The Europeans re-entered the Middle East only in 1798, when Napoleon came to Egypt -- one of his generals, Kleber, stayed behind and converted to Islam. (Incidentally, a certain well-heeled hotel, one that former Lebanese presidents and Arafat himself liked to stay in, in a very particular suite, when being put up by the Ministere des affaires etrangeres, is to be found in Paris on the Avenue Kleber).
For many hundreds of years the Arabs of the Middle East and North Africa were subject to rule, varying in the degree of its immediacy and power, by the Ottoman Turks. Even before 1517, when the Ottoman Turks conquered, the Mamelukes, who were of Turkic stock, ruled Egypt. It was the Europeans who largely freed the Arabs from Turkish rule.
The vast peninsula of Arabia (renamed after the Al-Saud family) was never subject to European colonial rule. In fact, the British made it a rule to use only naval power to do two things in the Persian Gulf: to end the Arab slave trade in black Africans, and to establish some modicum of peace between the constantly warring tribes -- including stamping out piracy, for this threatened their route to India and the East. And that was it. There were a few British garrisons later established, chiefly at the entrepot of Aden, and on side of the Gulf as well. There was no settlement by Europeans, nothing to exploit, no "colonization" in the Middle East itself (I'll get to North Africa in a minute). As for Syria-Lebanon and Iraq, the only pressure from the first was that of the European powers, chiefly France, to protect the local Christians from Muslim mistreatment. The French Mandate over Syria lasted for all of a quarter-century. It was not "colonial" in nature; there was no exploitation of the locals, but rather it became a net expense for the French. So too was the British Mandate in Mesopotamia, which lasted for a mere dozen years, from 1920 to 1932 (and when the British left, the Arabs promptly started massacring the Assyrians, though they had given assurances that they would not). What about Egypt? Egypt was given, for the only time in its modern history, or perhaps ever, an example of a relatively honest and efficient civil service under Lord Cromer. This did not amount to colonialism. Indeed, it created the conditions which allowed for the development of the Egyptian economy and the rule of law, while keeping corruption to a minimum. It constituted the best-ruled period in modern Egypt's history. And when that ended in 1922, the effects did not disappear but lingered, even unto the final fall of Farouk in 1952 -- when the colonels not only removed the ancien regime, but promptly "nationalized" all the property owned by the Greeks, the Jews, the Italians, and others who had lived in Egypt for generations.
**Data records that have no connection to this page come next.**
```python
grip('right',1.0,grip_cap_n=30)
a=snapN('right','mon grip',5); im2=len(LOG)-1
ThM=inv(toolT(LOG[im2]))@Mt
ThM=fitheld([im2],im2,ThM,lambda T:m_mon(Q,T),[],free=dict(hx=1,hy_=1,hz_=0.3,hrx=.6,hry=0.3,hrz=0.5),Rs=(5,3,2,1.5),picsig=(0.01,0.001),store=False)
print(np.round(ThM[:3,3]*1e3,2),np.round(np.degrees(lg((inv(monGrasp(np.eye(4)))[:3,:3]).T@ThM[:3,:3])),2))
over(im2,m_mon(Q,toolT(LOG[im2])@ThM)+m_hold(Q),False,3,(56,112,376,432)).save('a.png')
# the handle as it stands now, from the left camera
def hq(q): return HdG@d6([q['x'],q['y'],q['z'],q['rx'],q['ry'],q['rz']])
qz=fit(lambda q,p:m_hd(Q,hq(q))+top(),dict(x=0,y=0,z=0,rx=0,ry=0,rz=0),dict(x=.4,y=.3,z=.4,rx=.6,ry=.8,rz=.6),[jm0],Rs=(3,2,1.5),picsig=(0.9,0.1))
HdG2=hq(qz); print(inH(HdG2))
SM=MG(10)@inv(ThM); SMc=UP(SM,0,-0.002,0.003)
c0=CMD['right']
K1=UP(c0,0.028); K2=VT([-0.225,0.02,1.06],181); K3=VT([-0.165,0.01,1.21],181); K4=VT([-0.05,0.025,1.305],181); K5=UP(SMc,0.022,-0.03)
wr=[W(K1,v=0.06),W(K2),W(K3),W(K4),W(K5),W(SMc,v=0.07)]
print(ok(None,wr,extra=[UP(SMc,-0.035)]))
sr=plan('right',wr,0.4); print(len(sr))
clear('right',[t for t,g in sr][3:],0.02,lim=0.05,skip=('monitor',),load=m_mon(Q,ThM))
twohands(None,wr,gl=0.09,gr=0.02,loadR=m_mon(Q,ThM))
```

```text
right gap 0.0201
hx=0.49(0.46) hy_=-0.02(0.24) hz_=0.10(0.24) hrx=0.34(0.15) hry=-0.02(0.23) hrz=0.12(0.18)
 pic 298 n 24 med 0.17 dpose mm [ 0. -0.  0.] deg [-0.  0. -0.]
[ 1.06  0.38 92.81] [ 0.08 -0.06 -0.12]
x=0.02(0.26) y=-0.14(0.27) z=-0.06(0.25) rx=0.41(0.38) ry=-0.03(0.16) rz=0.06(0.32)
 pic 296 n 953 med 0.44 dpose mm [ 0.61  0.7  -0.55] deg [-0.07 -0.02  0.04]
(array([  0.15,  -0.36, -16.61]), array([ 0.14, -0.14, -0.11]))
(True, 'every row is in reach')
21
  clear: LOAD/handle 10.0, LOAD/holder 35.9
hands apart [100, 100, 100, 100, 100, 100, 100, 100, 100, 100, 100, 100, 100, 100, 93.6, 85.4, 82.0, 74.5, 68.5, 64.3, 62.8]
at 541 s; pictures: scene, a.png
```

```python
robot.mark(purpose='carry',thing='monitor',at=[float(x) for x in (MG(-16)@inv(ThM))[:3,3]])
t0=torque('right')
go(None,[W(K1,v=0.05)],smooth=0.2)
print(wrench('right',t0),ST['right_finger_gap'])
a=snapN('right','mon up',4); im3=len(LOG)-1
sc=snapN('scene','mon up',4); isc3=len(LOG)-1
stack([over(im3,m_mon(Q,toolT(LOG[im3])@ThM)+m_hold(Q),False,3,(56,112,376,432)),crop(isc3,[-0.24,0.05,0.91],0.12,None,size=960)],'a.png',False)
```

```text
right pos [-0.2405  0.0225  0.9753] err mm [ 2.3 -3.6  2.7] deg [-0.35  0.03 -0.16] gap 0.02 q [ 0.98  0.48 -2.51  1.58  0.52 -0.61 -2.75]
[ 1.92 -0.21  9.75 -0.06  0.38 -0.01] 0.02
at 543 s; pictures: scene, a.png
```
As for Libya, Tunisia, Morocco, Algeria -- well, in Libya everything that was built that is worth noting either was left by the Romans, or was built by much later craftsmen from the Italian peninsula who arrived early in the last century. If that constitutes "colonialism" -- and compare the rule under Italy with that under either King Idris or Khaddafy -- few people would not have welcomed such a fate.
In Morocco and Tunisia, the French stayed as colonial powers for all of 40 years (roughly 1912 to 1952, give or take a year or two). Forty years, out of 1350 years of Islamic rule. Yet some would have us believe that when the French came and built hospitals and universities and offered the gift of the French language, and therefore of French literature, French rationality, French everything, that this was a terrible thing, a thing to be deplored. Nonsense.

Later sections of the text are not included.